Author Sofia Posted January 23, 2022 Author Posted January 23, 2022 (edited) 24 minutes ago, Wiseman2 said: Unfortunately, two half-relationships don't equal one whole relationship. You're still emotionally attached to your former BF yet looking for the sexual satisfaction elsewhere. How long were you dating? What was the breakup about? Did you live together? It's fine if you continue to choose your former BF over all others, but even random hookups don't want this mess. Eventually your former BF will move on, so you won't always have him as a security blanket. When that happens, you'll have to reflect on all this. I forgot to mention my ex moved on, and he is with a lovely woman who that understands that we are just friends, and she is okay with it. Besides is not like I have sleepovers with my ex or anything.
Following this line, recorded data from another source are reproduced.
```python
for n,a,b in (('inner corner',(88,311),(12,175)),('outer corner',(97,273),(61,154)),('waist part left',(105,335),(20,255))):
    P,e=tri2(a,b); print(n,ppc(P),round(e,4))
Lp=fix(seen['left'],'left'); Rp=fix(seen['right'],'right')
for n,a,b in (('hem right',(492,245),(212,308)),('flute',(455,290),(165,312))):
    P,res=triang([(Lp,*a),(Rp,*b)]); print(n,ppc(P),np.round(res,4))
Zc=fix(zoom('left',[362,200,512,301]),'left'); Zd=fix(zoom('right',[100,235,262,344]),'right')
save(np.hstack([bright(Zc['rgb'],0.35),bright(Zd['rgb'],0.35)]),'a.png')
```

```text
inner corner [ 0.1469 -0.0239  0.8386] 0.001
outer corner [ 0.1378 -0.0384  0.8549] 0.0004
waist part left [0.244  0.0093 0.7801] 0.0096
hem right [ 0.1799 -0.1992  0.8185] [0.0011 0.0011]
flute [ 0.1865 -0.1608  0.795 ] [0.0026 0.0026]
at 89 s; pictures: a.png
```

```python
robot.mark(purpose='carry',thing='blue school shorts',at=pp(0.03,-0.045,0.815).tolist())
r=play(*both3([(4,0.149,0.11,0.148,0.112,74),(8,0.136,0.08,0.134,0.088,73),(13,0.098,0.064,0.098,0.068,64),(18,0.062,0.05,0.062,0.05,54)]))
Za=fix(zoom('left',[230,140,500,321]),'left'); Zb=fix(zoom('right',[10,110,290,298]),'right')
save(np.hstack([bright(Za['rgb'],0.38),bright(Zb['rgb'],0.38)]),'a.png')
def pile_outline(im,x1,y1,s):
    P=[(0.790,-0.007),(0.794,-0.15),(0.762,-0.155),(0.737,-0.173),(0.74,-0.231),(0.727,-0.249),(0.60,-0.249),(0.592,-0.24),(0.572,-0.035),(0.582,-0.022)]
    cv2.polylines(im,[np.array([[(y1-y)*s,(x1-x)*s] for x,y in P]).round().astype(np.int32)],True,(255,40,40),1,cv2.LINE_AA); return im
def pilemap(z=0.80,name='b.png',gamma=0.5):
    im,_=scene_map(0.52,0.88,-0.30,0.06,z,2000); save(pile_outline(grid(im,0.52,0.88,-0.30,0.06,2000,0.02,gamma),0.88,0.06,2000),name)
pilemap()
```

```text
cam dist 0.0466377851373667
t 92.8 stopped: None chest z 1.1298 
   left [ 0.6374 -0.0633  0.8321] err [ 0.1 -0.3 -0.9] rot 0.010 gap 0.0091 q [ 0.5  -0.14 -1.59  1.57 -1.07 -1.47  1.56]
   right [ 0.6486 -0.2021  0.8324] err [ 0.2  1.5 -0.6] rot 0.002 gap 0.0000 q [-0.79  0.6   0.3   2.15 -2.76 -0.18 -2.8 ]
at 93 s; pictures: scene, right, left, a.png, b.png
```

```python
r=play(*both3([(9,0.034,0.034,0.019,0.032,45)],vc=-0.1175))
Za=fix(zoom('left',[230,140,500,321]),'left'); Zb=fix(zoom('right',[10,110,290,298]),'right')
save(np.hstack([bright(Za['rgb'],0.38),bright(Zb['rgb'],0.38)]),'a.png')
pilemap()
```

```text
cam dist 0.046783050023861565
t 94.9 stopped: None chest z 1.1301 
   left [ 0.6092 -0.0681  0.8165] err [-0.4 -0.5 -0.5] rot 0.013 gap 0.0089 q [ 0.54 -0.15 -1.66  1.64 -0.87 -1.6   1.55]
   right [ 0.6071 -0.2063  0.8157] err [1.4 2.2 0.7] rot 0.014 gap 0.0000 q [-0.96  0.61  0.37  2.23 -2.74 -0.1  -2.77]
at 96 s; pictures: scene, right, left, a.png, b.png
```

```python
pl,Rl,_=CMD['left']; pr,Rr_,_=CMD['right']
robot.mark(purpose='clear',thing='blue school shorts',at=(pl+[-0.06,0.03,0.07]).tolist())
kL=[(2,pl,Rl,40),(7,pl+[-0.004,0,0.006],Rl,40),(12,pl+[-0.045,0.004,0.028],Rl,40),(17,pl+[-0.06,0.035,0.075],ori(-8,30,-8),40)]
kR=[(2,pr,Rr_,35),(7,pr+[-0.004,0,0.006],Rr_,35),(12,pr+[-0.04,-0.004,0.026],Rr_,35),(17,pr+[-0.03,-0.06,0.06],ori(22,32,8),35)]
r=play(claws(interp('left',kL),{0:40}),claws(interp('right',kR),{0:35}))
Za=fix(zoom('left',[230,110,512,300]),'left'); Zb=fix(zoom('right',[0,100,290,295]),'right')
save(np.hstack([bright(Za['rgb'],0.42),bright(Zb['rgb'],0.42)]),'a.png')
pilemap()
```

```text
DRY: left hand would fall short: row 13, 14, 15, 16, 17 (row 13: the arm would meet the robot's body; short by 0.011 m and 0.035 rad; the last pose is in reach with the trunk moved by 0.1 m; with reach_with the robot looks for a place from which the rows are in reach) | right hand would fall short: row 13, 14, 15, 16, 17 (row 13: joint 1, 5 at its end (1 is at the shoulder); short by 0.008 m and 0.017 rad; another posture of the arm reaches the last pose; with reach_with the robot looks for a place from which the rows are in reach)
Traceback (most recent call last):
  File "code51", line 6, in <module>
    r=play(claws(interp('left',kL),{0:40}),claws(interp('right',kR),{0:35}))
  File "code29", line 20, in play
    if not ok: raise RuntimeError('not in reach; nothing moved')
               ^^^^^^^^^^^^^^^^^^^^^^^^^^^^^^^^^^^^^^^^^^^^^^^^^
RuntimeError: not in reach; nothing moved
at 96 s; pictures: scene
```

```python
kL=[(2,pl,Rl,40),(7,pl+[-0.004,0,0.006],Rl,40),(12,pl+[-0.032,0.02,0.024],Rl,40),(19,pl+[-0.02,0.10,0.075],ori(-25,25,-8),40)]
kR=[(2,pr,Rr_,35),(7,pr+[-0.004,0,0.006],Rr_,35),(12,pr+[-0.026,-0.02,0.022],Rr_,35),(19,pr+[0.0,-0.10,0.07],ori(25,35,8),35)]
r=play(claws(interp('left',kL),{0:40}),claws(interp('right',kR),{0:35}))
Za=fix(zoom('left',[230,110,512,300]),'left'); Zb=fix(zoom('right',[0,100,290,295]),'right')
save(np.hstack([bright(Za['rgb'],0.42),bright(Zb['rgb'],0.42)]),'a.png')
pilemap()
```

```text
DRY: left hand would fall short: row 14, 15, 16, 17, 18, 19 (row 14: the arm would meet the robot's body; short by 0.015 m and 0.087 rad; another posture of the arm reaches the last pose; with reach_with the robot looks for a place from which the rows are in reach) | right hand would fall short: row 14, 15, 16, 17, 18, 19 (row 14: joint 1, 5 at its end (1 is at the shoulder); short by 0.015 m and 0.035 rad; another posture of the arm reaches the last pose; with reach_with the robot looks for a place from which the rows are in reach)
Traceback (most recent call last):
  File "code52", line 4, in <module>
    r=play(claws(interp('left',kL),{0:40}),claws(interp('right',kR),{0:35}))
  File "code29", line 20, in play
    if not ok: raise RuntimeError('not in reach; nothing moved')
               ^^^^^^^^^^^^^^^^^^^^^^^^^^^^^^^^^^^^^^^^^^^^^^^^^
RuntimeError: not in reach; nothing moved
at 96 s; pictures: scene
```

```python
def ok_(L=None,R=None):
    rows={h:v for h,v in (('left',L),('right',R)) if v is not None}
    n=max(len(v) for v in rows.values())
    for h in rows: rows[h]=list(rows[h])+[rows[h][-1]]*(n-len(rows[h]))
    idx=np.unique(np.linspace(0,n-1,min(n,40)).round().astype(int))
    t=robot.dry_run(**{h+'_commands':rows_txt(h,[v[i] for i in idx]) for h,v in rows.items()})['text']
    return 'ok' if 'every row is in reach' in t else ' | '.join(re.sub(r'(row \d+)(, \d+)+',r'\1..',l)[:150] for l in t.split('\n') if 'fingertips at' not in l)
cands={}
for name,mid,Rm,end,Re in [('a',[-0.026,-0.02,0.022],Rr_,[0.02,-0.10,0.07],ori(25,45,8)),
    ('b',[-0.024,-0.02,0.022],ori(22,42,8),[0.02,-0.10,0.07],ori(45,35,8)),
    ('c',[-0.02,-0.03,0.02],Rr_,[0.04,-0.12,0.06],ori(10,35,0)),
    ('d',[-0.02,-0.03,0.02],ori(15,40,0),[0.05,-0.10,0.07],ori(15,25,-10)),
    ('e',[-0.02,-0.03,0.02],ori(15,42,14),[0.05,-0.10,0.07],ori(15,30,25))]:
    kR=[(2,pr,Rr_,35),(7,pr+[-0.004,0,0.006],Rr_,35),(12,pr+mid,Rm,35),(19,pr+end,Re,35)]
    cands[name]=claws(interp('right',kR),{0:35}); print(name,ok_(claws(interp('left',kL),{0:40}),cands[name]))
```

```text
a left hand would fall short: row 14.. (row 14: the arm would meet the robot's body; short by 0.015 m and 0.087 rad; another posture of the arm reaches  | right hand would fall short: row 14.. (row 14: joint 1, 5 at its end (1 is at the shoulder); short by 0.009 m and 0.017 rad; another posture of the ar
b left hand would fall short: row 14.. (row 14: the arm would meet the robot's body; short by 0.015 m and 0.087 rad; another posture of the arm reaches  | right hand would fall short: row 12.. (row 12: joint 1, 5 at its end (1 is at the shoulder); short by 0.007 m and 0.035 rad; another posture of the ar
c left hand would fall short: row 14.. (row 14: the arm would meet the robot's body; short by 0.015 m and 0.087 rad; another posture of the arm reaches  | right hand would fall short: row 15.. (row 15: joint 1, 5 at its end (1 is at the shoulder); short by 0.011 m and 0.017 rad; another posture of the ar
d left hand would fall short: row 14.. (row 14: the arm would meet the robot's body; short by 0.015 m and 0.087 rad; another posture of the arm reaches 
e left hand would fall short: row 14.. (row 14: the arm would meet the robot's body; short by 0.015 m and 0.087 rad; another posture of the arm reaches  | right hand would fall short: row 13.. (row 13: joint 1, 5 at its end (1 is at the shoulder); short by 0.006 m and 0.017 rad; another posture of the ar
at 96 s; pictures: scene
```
Lol Edited January 23, 2022 by Sofia
elaine567 Posted January 23, 2022 Posted January 23, 2022 2 minutes ago, Sofia said: it doesn't bother me at all; we are not exclusive, so he can be with how many other people he wants if that's the case im perfectly okay with it. OK, but he may not want to "commit" to you. Being monogamous, you still want him to hang around with you, even if he is seeing other people. He may be more of the "Great while it lasted, see ya..." type.